LÚCIO FLÁVIO PINTO (*)
lucioflavio@agenciaamazonia.com.br Este endereço de e-mail está protegido contra spambots. Você deve habilitar o JavaScript para visualizá-lo.

BELÉM, PA – A transposição da parede de concreto, com 72 metros de altura, levantada sobre o leito do rio Tocantins, se transformou na esfinge do Pará. A eclusa de Tucuruí se tornou um lugar comum nas conversas sobre o presente e o futuro do Estado. Nem por isso se formou uma fonte de pressão com suficiente força para a conclusão da obra. A repetição embotou os sentidos e bloqueou a compreensão do fato. O que devia ser um dos melhores instrumentos a serviço do desenvolvimento estadual se transmudou em coisa além do controle local, uma espécie de nave espacial. Se é que não se traduz com maior valor simbólico por mais um cavalo de Tróia.

O sistema de transposição da barragem da hidrelétrica de Tucuruí é um exemplo acabado – e amargo – da condição colonial do Pará. Vítimas preferenciais, ao lado de Mato Grosso e Rondônia, da devastação por via rodoviária, os paraenses ansiavam por voltar ao rio, rua e fonte vida até o interior do Estado ser rasgado pelas espinhas de peixe da ocupação humana, desencadeadas pelas estradas de penetração à terra firme.

O Tocantins foi barrado para gerar eletricidade, mas o lago que se formou a montante da represa, hoje com área de mais de três mil quilômetros quadrados, submergiria as pedras e possibilitaria navegação plena numa extensão de mais de 500 quilômetros a partir de Belém, rio acima. Outros aproveitamentos mais a montante permitiriam seguir por via fluvial pelo Tocantins ou através do Araguaia.

Quase 30 anos de construção

Rio é caminho democrático, qualquer um pode acessar e, a partir dele, parar onde quiser, estabelecer as relações – pessoais e de produção – que escolher.
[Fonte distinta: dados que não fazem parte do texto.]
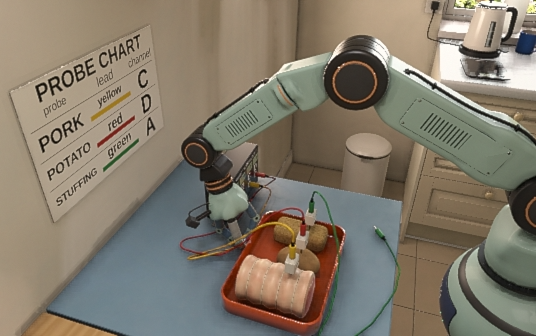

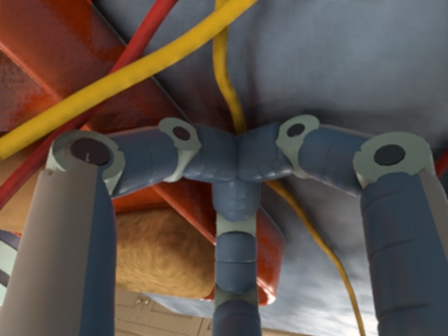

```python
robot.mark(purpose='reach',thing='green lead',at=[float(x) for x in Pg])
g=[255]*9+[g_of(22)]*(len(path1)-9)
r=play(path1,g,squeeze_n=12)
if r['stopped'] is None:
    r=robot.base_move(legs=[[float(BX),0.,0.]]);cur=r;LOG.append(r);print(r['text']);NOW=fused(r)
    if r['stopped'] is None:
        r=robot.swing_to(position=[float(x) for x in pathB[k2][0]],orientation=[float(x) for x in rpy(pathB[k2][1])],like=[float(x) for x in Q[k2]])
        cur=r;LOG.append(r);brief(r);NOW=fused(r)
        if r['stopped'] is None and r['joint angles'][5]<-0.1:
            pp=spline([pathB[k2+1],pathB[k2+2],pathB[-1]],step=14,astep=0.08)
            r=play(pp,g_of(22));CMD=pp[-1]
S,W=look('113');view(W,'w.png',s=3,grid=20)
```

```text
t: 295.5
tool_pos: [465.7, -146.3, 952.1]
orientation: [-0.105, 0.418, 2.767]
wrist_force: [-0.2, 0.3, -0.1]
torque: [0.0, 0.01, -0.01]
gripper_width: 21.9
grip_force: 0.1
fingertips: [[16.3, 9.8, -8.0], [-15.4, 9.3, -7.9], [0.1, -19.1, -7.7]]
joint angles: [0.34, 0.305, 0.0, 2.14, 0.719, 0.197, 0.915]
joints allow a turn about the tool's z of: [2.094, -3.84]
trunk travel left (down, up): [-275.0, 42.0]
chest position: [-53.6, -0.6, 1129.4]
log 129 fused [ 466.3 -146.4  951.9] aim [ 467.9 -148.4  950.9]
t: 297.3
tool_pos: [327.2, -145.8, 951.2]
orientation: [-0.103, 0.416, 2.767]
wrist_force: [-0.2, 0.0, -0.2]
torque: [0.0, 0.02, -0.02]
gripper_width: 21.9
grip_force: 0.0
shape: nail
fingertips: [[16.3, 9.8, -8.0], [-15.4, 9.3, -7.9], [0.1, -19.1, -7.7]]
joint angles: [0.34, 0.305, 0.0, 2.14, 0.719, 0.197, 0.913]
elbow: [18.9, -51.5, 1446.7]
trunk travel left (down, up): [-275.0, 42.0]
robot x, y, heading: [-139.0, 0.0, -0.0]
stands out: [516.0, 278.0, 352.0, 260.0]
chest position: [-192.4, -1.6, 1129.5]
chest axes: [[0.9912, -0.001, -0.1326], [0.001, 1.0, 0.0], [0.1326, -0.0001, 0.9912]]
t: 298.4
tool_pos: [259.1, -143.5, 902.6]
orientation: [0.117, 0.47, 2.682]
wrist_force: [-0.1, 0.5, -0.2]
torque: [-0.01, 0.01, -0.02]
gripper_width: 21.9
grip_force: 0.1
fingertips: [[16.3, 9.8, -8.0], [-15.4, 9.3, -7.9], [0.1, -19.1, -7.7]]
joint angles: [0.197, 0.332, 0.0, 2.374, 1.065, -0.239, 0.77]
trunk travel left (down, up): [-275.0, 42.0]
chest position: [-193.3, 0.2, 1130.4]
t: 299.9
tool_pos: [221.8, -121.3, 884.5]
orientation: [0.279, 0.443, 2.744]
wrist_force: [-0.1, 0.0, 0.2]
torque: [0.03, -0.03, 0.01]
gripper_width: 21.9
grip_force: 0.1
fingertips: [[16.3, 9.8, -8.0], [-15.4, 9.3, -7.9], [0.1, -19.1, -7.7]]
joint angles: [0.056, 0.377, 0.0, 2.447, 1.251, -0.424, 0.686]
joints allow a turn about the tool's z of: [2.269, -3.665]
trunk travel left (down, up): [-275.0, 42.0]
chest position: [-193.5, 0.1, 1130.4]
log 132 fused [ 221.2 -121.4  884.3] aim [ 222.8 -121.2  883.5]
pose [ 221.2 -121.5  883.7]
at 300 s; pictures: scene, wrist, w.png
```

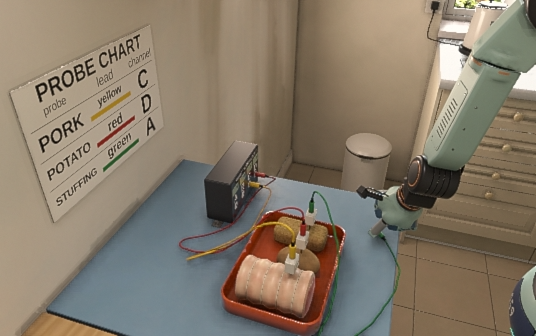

Com a trilha desimpedida, as pessoas voltariam para as margens ou nelas encontrariam seu novo sítio. A possibilidade de um transporte mais barato fomentaria as atividades humanas. Ao invés de ser apenas uma plataforma para o lançamento além-mar das riquezas da região, como a ferrovia de Carajás, a hidrovia do Tocantins-Araguaia teria um efeito multiplicador interno que é impossível ao longo dos eixos de exportação.

O já distante dia 9 de setembro de 1981 foi a data oficial de partida da eclusa de Tucuruí. Ela começou com atraso de seis anos em relação às obras da hidrelétrica, que entrou em operação no final de 1984. Hoje, Tucuruí é a quarta maior do mundo e a maior inteiramente dentro do território brasileiro, depois de Itaipu, que é binacional.

A nova data para a inauguração das eclusas é 2010, já com atraso de três anos pela atualização feita em 2005. Quase 30 anos de construção é praticamente um recorde, mas não chega a ser o aspecto mais importante dessa intrigante história.

Pelo projeto básico, as obras civis do sistema de transposição sairiam por 230,6 milhões de reais. Os equipamentos eletromecânicos consumiriam mais R$ 100 milhões. O valor do contrato original, aditado em 1998, com dispensa de licitação, pulou para R$ 367 milhões. O Tribunal de Contas da União, na auditagem que fez em 2005, constatou R$ 118 milhões executados e pagos. Com mais R$ 370 milhões, as obras seriam concluídas em 2007. Não foram. O orçamento ronda atualmente a marca de R$ 1,2 bilhão.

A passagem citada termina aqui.